2017-06-22

Cato: Why ‘Net Neutrality’ Is a Problem

Yesterday, Federal Communications Commission Chairman Ajit Pai announced his intention to reverse Obama administration “net neutrality” rules governing the internet that were put in place in 2015. Some commentators are criticizing the announcement as a give-away to large telecom companies and an attack on consumers. But the Obama rules create some serious problems for consumers—problems that Pai says he wants to correct.

Under the Obama rules, internet service providers (ISPs) are subject to “rate-of-return” regulations, which the federal government previously applied to AT&T’s long-distance telephone service back when it was a monopoly more than 50 years ago. Ostensibly, rate-of-return regulation gives government officials the power to review and approve or reject ISP rates. In reality it basically guarantees ISPs government-enforced market protection and profitability, in exchange for regulators ensuring that ISPs won’t be too profitable.

As explained in this 2014 post, rate-of-return regulation involves more than just telecom. It is an attempt to settle fights between “producers” and “shippers”—whether those are farms, mines, and factories on one side and railroads and shipping lines on the other, or Netflix and Hulu on one side and ISPs on the other. In all those cases, the producers and shippers need each other to satisfy consumers, but they fight each other to capture the larger share of consumers’ payments. If shippers charge more, then farmers, factories, and Netflix must charge less in order to maintain the same level of sales.

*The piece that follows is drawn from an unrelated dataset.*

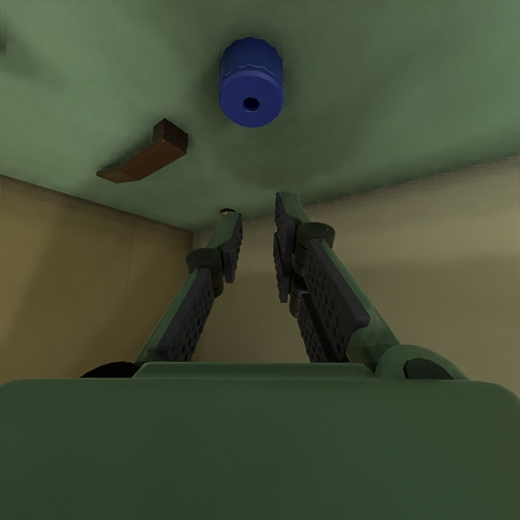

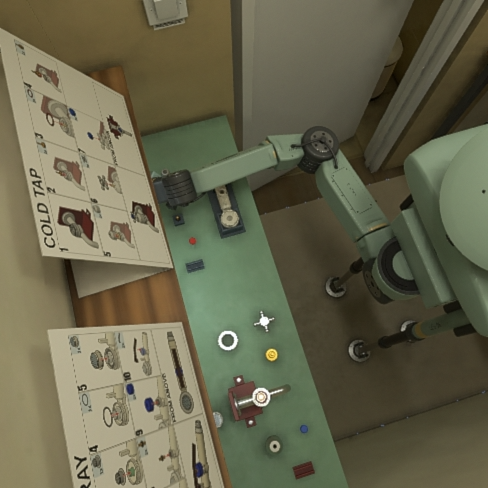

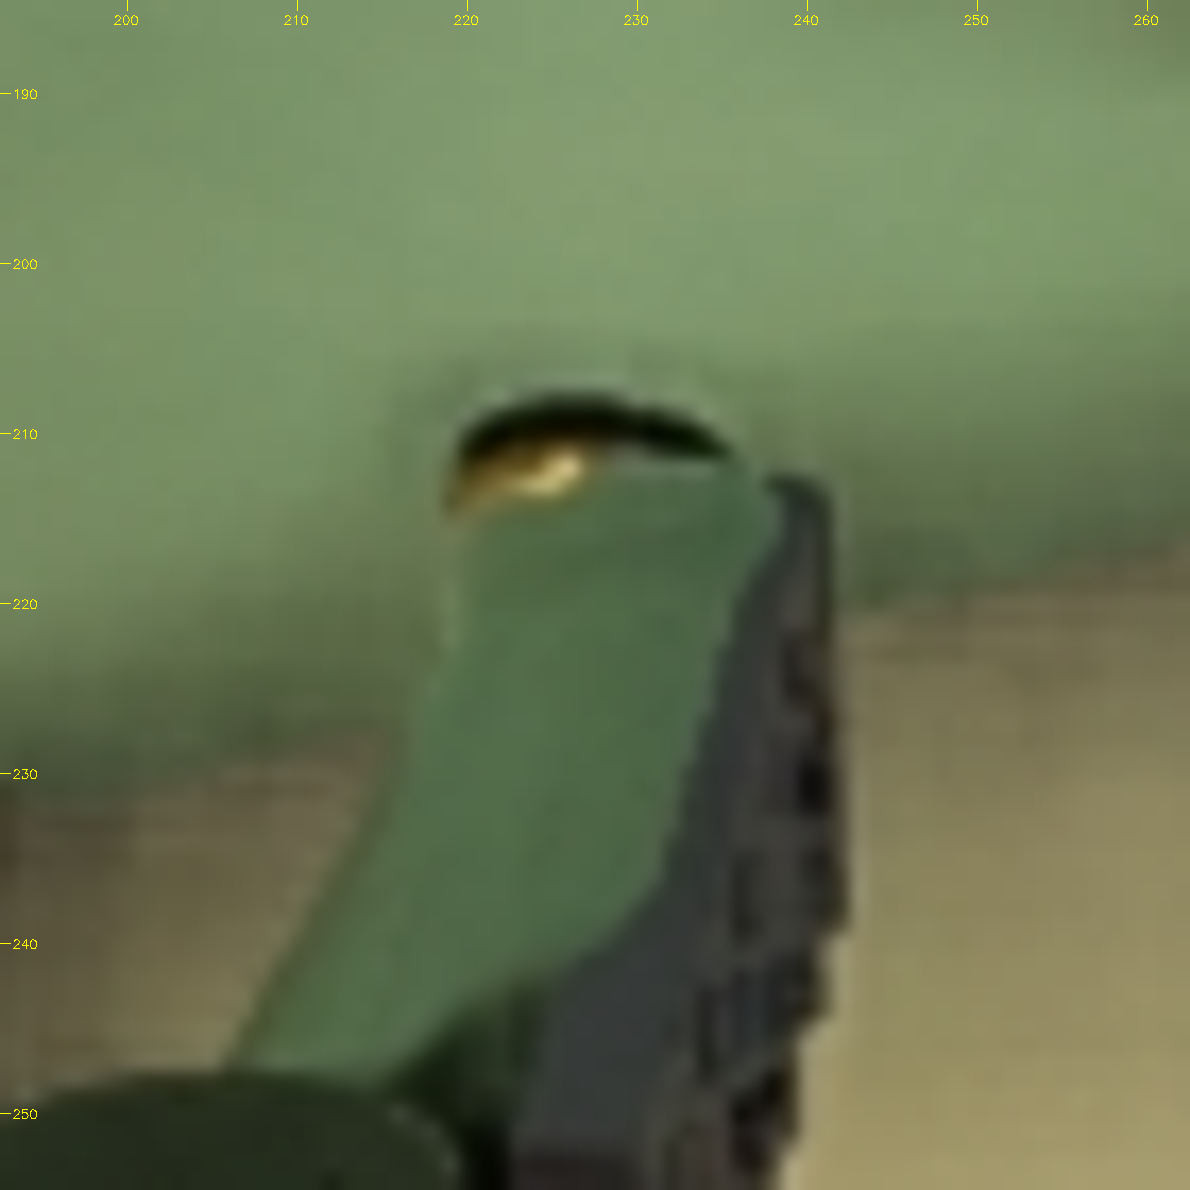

The political resolution of the producer–shipper fights was the Interstate Commerce Act of 1887 and its rate-of-return regulations, which were initially written with railroads in mind. Similar efforts were later extended to trucking, air transportation, energy, and telecom. It took about 100 years for policymakers to accept that those efforts hurt consumers much more than it helped them, forcing on consumers too many bad providers with high prices and poor quality.